The optimal phage–bacteria ratio was determined according to the Appelmans protocol. A 96-well microtiter plate was used for one bacterial strain at a particular dilution. The plates were prepared as follows (Figure 17b): 180 µL of bacterial suspension in LB was added to each well (except the “phage only” and “LB only” wells). Then, 20 µL of phage (or phage mixture) suspension at a given dilution was added to each test and “phage only” control well. The remainder of the protocol was identical to that described in the Appelmans method protocol (Section 4.12.1).
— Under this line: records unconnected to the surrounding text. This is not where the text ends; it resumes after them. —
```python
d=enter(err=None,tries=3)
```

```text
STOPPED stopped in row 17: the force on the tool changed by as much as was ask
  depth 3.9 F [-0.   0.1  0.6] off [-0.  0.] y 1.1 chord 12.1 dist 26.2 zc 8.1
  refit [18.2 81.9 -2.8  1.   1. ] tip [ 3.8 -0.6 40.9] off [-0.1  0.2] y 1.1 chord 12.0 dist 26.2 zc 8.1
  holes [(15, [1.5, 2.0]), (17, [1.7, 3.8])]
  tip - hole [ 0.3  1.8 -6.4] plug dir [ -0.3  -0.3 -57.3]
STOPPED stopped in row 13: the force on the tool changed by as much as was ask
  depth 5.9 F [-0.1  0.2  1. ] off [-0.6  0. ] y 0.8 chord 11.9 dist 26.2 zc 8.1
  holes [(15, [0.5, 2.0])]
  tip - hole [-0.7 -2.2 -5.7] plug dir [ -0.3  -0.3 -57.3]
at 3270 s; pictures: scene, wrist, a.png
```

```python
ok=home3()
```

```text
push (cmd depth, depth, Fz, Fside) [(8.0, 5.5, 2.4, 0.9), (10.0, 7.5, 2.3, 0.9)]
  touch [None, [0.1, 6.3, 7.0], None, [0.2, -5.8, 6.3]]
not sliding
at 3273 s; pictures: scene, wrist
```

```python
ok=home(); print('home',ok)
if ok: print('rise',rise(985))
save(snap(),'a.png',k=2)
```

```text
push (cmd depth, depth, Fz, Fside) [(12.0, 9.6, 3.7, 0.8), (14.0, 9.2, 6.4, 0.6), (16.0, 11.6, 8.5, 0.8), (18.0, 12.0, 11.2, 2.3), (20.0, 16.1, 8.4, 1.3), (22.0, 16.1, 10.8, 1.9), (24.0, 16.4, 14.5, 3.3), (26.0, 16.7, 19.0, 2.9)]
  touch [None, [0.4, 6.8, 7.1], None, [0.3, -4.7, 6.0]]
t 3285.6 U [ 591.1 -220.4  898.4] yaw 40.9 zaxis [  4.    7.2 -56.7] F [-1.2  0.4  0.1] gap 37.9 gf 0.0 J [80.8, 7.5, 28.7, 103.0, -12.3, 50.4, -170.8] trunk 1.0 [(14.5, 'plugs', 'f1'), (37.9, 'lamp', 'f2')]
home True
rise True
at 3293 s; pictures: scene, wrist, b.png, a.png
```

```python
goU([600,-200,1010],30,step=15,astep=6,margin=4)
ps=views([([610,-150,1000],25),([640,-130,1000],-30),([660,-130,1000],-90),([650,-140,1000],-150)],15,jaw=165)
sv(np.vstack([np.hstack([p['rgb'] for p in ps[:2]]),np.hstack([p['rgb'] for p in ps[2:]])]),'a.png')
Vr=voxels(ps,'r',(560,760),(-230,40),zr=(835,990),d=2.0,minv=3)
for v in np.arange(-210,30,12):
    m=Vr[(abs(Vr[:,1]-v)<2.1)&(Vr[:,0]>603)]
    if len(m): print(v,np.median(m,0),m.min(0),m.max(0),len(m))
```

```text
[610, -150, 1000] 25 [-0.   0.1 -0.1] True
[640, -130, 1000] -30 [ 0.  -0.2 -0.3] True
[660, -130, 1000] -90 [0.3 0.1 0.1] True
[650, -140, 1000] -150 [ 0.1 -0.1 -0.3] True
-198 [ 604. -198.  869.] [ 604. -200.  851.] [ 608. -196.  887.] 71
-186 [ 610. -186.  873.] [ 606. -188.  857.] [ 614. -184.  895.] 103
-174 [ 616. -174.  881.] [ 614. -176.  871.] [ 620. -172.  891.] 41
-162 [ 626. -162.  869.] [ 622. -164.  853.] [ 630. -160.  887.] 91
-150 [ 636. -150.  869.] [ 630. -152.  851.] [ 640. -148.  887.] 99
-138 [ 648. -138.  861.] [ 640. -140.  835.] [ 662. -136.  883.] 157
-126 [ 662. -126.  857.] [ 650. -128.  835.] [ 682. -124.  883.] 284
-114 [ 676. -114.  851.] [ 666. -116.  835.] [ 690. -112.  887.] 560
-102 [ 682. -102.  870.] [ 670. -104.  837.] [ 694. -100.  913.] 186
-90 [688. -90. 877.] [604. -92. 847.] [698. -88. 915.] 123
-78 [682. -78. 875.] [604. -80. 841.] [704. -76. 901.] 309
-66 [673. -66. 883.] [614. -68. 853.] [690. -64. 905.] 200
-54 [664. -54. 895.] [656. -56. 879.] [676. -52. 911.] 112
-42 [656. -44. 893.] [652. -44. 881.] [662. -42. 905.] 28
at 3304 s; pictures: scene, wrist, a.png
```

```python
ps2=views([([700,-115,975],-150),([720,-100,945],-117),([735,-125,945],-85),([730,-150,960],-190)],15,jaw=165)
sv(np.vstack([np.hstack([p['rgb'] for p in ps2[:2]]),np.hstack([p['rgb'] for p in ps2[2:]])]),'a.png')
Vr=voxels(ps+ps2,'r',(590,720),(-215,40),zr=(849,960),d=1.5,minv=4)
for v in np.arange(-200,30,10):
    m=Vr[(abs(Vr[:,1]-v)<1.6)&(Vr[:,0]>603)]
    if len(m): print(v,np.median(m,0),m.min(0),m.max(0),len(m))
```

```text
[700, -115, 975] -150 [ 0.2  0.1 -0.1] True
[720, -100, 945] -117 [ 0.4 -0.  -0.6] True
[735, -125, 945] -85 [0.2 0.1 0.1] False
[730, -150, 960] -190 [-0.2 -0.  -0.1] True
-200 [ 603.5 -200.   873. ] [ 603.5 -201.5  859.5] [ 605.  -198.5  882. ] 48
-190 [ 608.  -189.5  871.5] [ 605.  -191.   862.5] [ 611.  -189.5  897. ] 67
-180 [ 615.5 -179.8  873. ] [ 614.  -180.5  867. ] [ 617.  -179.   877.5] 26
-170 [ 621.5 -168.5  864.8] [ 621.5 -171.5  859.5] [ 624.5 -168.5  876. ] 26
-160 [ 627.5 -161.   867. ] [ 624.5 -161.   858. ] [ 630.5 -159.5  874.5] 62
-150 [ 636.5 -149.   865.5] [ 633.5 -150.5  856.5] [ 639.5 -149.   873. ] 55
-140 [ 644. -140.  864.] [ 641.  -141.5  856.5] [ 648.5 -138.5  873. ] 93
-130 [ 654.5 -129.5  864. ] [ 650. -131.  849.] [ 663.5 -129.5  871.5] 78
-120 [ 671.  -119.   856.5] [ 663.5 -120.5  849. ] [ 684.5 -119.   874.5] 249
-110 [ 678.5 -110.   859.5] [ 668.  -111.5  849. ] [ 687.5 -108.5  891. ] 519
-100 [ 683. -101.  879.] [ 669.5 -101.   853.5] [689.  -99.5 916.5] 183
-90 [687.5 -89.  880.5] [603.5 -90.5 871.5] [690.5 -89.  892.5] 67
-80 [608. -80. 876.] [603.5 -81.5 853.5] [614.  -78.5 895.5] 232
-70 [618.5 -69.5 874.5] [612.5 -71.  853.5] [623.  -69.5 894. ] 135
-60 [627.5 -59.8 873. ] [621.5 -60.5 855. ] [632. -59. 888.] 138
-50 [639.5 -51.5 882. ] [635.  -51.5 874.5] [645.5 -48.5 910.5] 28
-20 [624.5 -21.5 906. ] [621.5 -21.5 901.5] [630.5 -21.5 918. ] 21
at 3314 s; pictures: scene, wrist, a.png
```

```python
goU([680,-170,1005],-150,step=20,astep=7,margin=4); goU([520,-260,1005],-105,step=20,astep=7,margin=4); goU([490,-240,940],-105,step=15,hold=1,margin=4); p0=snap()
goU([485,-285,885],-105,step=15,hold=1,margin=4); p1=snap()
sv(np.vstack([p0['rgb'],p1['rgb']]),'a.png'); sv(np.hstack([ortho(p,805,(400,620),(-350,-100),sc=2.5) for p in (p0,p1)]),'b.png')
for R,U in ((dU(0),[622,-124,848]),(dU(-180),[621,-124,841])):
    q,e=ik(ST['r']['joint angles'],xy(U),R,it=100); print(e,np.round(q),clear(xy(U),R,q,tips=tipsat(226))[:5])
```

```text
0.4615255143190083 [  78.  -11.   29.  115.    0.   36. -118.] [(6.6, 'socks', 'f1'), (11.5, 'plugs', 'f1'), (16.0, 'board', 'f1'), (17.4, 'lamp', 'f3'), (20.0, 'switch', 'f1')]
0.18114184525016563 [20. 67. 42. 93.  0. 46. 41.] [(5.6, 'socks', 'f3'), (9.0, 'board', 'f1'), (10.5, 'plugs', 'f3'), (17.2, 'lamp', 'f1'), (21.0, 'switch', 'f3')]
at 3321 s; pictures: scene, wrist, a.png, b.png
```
4.12.3. Enumeration of Bacteria and Phage upon Completion of the OmniLog Experiments (Figure 18)

Enumeration of bacteria (cfu/mL) and phage (pfu/mL) was performed after 48 h of incubation (endpoint) in the OmniLog system. Initially, 20 µL were aspirated from each test well (triplicate) using a multichannel pipette and transferred to a 96-well microtiter plate with DPBS (180 µL) to obtain a 10-fold dilution. Further dilutions and counts (cfu/mL) were performed as described above (Section 2.2). Second, the remaining contents of the wells in the OmniLog plates were filtered using 96-well filter plates (MultiScreen-GV Filter Plate, Millipore, Molsheim, France, 0.22 µm, clear, sterile, #MSGVS2210), which were centrifuged (Eppendorf centrifuge 5810, A-4-62 swing bucket rotor, Eppendorf, Hamburg, Germany) at 4000 rpm for two minutes. The supernatants were collected in a new 96-microtiter plate, and the contents of each well were subjected to the MD/SP method to determine phage activity (pfu/mL).

4.13. Statistical Analyses

Statistical analyses were performed using Prism 10.0.0. (GraphPad Software). The results are shown as mean ± SEM, and p < 0.05 was considered statistically significant.